On the hottest day of the year, five thousand people made the questionable decision to gather inside a packed concert hall with no air conditioning and spend two hours singing, dancing and sweating. The reason was simple: The Who were in town.
The evening had already acquired a slightly bittersweet quality before a single note had been played. Originally scheduled as two sold-out performances, the band's Paris visit was reduced to a single date after one show was cancelled to accommodate an appearance at Glastonbury. The result was a capacity crowd squeezed into one increasingly sweltering venue. Conditions became so extreme that the large door behind the stage remained open throughout the entire performance in a desperate attempt to circulate some air. Having attended dozens of concerts in this room over the years, this was the first time I had ever seen it happen.
The show itself began with a surprise. Rather than opening with the customary "I Can't Explain," The Who launched directly into "Who Are You." It worked well enough as an opener, but the omission of their first single was difficult not to notice. Thankfully, that was the evening's only real disappointment.
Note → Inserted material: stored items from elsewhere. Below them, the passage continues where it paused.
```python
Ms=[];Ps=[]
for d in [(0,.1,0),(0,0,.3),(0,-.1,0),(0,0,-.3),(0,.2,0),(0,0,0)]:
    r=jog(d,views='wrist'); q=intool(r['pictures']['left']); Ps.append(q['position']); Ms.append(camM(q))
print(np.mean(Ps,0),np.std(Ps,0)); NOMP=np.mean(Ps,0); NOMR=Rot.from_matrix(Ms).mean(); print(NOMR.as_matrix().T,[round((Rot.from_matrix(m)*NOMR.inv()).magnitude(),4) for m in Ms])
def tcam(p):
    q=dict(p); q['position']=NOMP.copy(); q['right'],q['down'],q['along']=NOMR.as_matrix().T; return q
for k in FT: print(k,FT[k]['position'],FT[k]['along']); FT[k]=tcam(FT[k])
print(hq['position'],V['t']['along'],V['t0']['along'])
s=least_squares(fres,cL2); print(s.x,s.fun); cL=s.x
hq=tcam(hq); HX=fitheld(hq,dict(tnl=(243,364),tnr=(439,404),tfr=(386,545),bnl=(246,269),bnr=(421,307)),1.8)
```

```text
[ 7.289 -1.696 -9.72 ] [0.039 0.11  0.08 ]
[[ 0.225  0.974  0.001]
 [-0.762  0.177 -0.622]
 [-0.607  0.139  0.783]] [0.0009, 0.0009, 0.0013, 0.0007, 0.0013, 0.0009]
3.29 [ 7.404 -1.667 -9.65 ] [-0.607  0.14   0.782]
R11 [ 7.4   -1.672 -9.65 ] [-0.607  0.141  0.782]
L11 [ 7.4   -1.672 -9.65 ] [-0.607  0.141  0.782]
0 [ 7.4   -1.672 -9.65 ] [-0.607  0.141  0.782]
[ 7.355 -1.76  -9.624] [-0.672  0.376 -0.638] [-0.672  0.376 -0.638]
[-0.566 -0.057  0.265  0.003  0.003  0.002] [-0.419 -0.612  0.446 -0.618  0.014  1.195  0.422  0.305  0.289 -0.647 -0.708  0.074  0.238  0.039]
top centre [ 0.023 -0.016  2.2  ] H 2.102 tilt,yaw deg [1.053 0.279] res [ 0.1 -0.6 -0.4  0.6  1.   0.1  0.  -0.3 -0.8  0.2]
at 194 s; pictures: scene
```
What followed was a reminder of why this repertoire has endured for more than half a century. The setlist largely avoided deep cuts, unless one chooses to count "The Seeker," which remains something of an outlier in the catalogue due to its non-album origins. Instead, the band concentrated on the songs that built its reputation, performed with confidence, conviction and a professionalism born from decades of experience.
Comparisons with the ferocious live recordings of the early seventies are inevitable, but they are also somewhat beside the point. This is not the band that recorded Live at Leeds. Keith Moon and John Entwistle have been gone for decades and time has inevitably transformed both the musicians and the music. Yet reducing today's Who to a nostalgic shadow of its former self misses what makes these performances worthwhile. Roger Daltrey and Pete Townshend remain the custodians of one of rock music's greatest catalogues, and they continue to present it with remarkable commitment.
By the end of the evening, the audience had long since forgotten the heat, the cancelled show and the lack of ventilation. What remained were the songs. In the end, that has always been The Who's greatest strength. Not mythology, not nostalgia, not comparisons with past glories. Just an extraordinary collection of songs, still capable of filling a room and making five thousand people forget their discomfort for a couple of hours.